Environment and structural controls on the intrusion of the giant rare metal Greenbushes Pegmatite, Western Australia

Abstract

The Greenbushes pegmatite district has been the main center of production of alluvial tin in Western Australia since the beginning of this century, and more recently, for the production of tin, tantalum, and lithium from one of the largest rare metal pegmatite deposits in the world. The intrusive rocks in the Greenbushes pegmatite district are concentrated along the ancient crustal-scale, Donnybrook-Bridgetown shear zone, analogous to the present San Andreas fault system, and are characterized by steeply dipping planar mylonitic fabrics with horizontal stretching lineations, asymmetric folds, asymmetric pressure shadows, and shear bands suggesting sinistral strike-slip movement. The Greenbushes pegmatite occurs in a higher temperature and higher pressure metamorphic terraine than would be expected for pegmatites containing rare element mineralization.
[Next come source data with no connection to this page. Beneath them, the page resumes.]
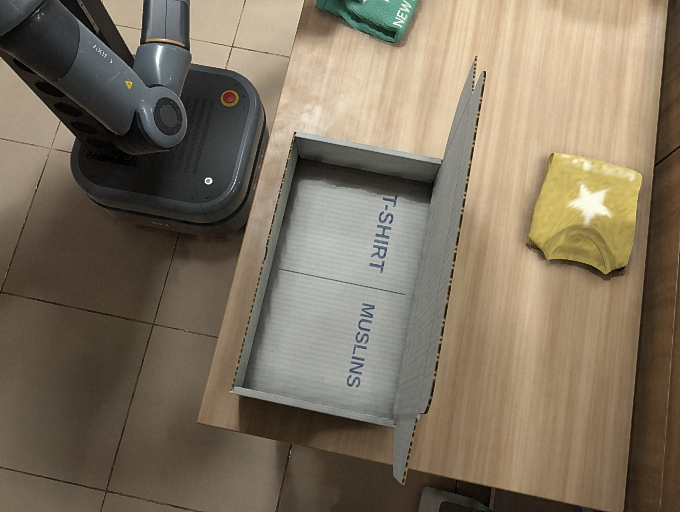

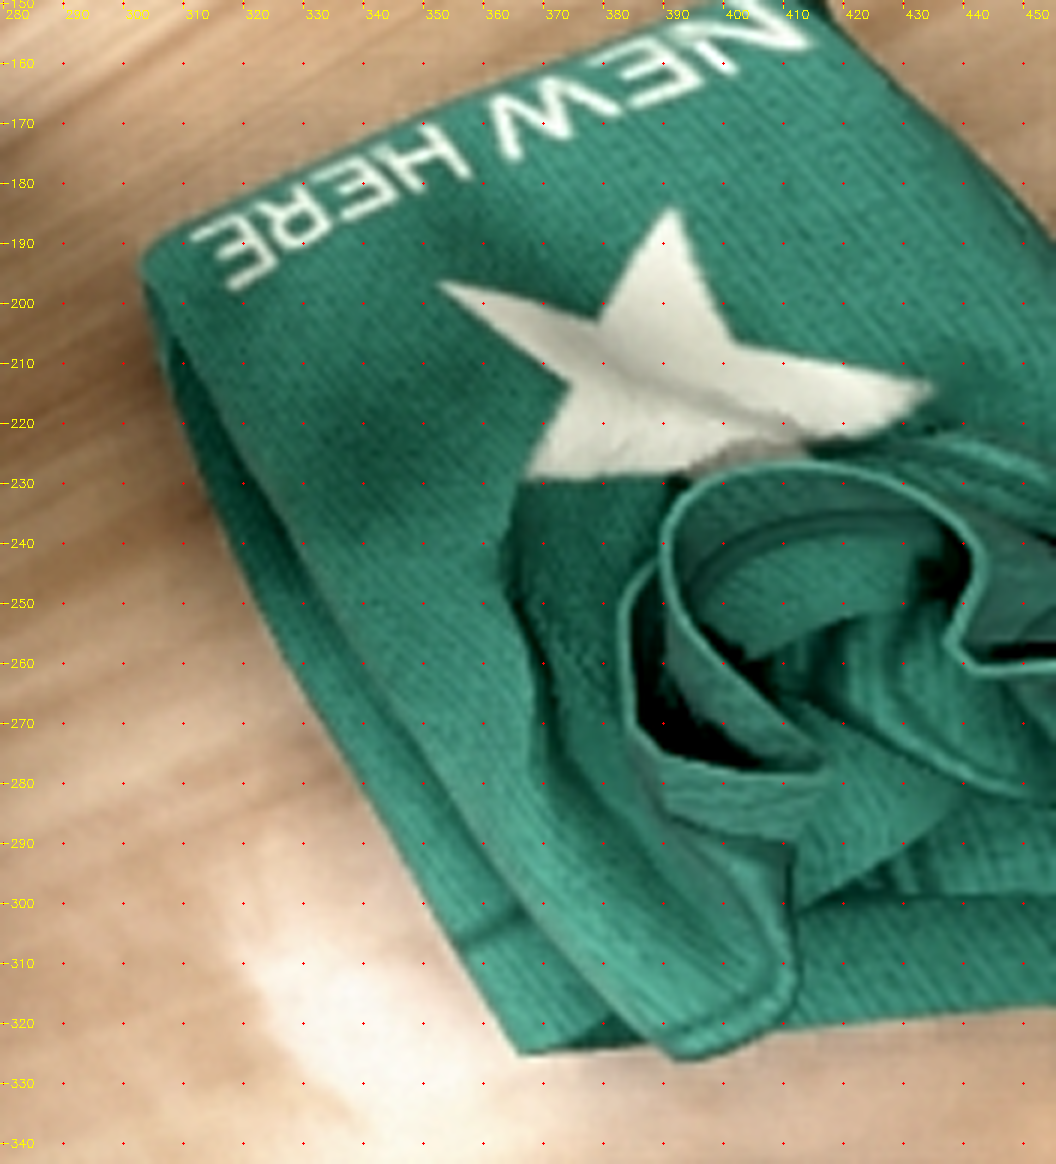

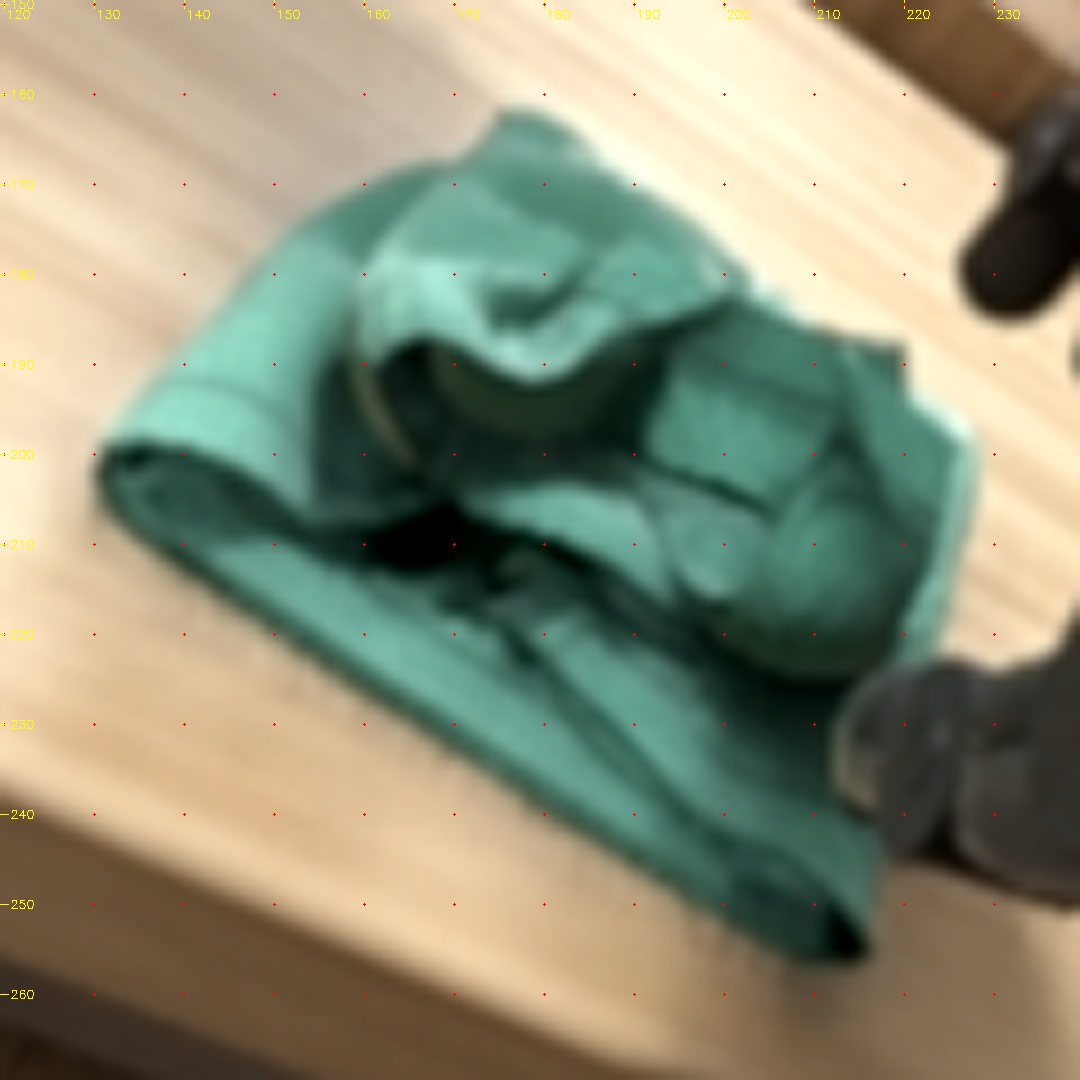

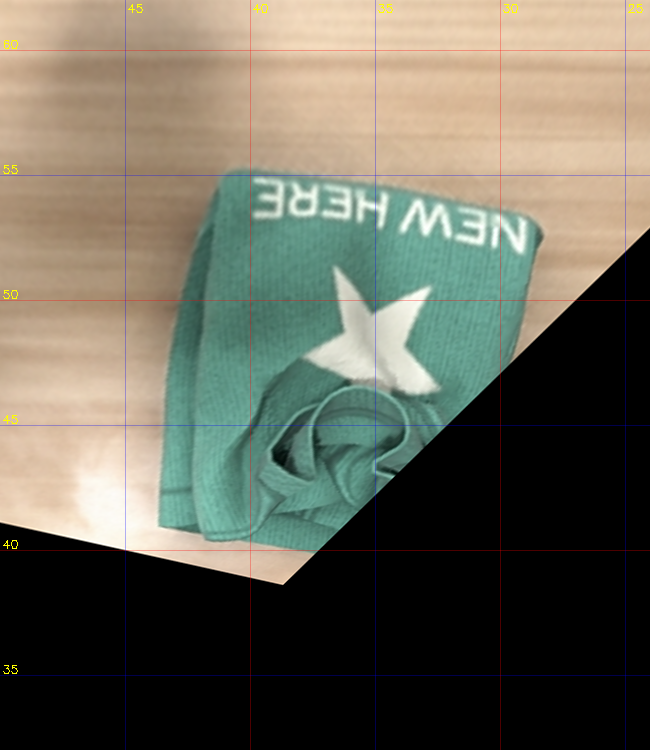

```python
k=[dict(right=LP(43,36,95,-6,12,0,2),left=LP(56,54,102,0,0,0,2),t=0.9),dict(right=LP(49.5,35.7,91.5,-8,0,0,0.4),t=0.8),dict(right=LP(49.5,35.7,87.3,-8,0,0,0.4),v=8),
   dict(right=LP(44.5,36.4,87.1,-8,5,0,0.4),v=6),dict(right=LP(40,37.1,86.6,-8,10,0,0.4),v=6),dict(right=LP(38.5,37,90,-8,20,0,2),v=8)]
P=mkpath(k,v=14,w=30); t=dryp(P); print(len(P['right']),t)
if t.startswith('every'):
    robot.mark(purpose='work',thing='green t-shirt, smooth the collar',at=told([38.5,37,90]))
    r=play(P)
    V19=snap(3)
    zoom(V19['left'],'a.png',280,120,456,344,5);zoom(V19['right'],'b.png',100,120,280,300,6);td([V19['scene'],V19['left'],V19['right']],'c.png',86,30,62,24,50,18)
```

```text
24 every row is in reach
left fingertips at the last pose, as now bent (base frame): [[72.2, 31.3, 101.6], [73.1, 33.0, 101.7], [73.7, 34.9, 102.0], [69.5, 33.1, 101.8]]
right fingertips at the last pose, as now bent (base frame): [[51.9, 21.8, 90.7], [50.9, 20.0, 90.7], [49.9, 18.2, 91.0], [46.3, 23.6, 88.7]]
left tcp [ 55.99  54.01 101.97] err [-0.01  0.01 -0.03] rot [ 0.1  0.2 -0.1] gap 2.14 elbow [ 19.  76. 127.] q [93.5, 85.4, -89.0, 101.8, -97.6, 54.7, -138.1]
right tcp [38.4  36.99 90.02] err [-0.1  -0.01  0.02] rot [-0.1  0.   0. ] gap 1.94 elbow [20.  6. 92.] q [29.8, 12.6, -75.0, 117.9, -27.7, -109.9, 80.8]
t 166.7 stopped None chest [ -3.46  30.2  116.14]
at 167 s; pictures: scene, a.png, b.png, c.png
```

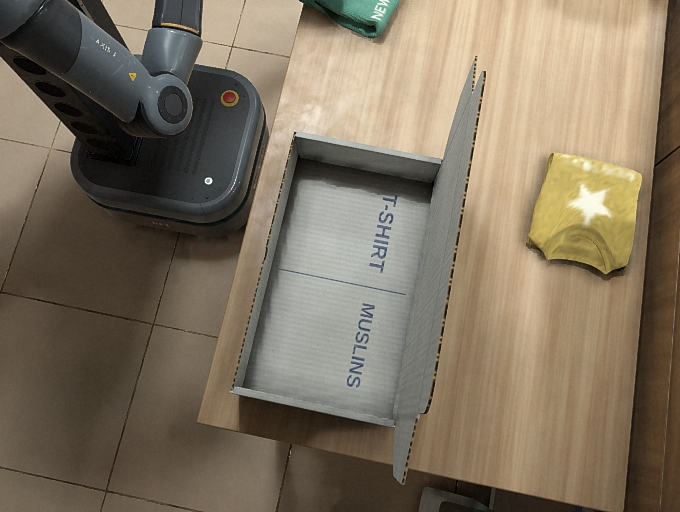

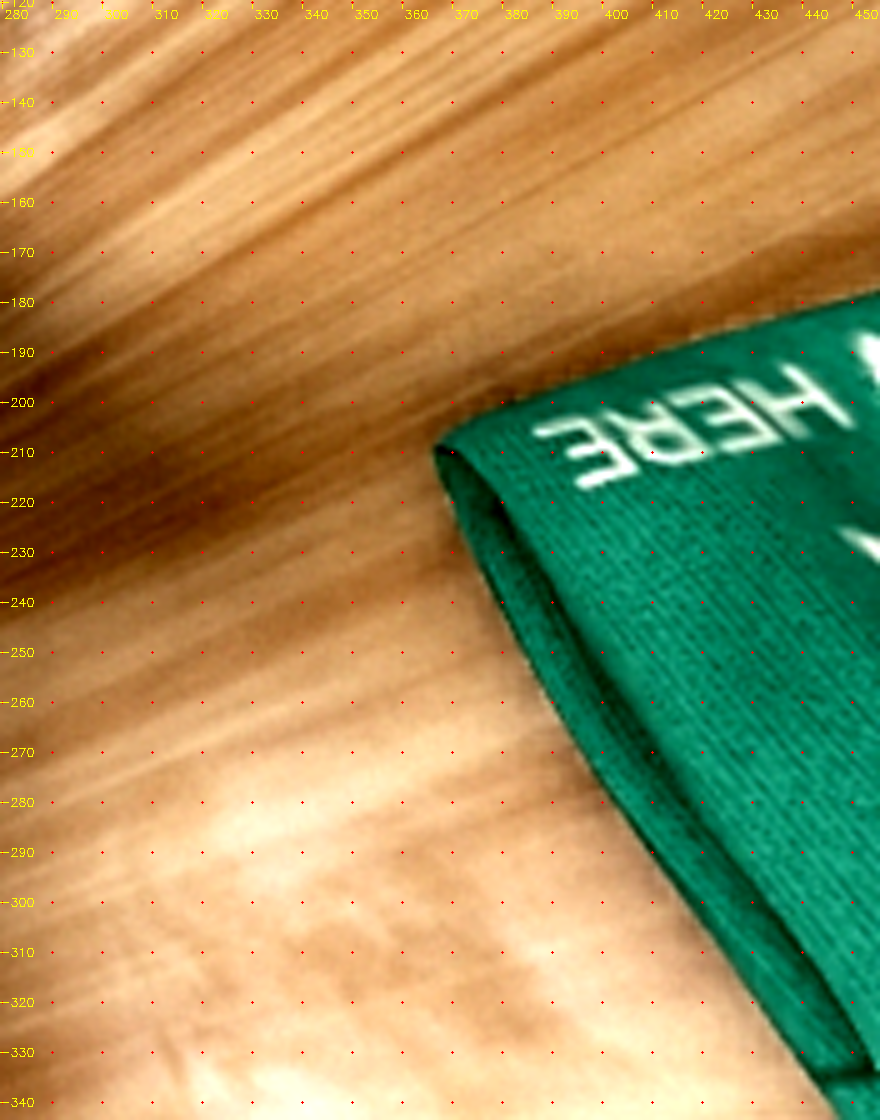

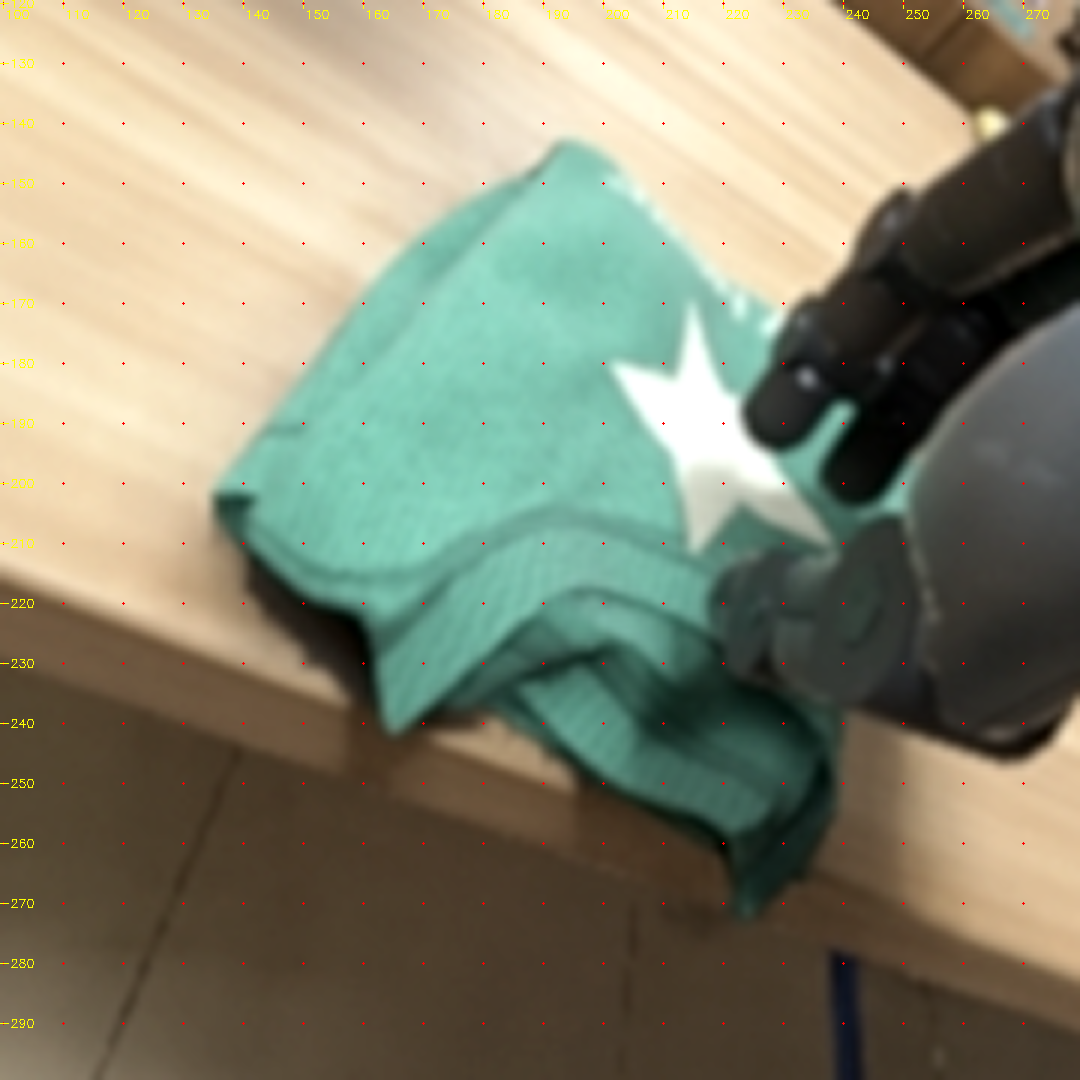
The pegmatite contains the same shear fabrics as its host rocks and has evidence for syntectonic crystallization of minerals such as tourmaline, fantalite, garnet, and cassiterite.It is proposed that intrusion of the Greenbushes pegmatite magma was controlled by the Donnybrook-Bridgetown shear zone. Any melts or fluids present during movement along the shear zone would have been channeled into it, leading to intrusion of the pegmatite. The fluid pressure in the pegmatite magma may then have increased causing further failure, zones of structural weakness, and further intrusion of pegmatite generally parallel to the mylonitic fabric in the shear zone.According to present models and classifications, the Greenbushes pegmatite group should be unmineralized. However, it is apparent from this study that giant rare metal pegmatites can occur in higher grade metamorphic terranes and that these types of pegmatites need not have obvious parental granitoids. They may contain a variety of mineralization and are likely, at least in the Archean, to be associated with tectonism along crustal-scale fault systems.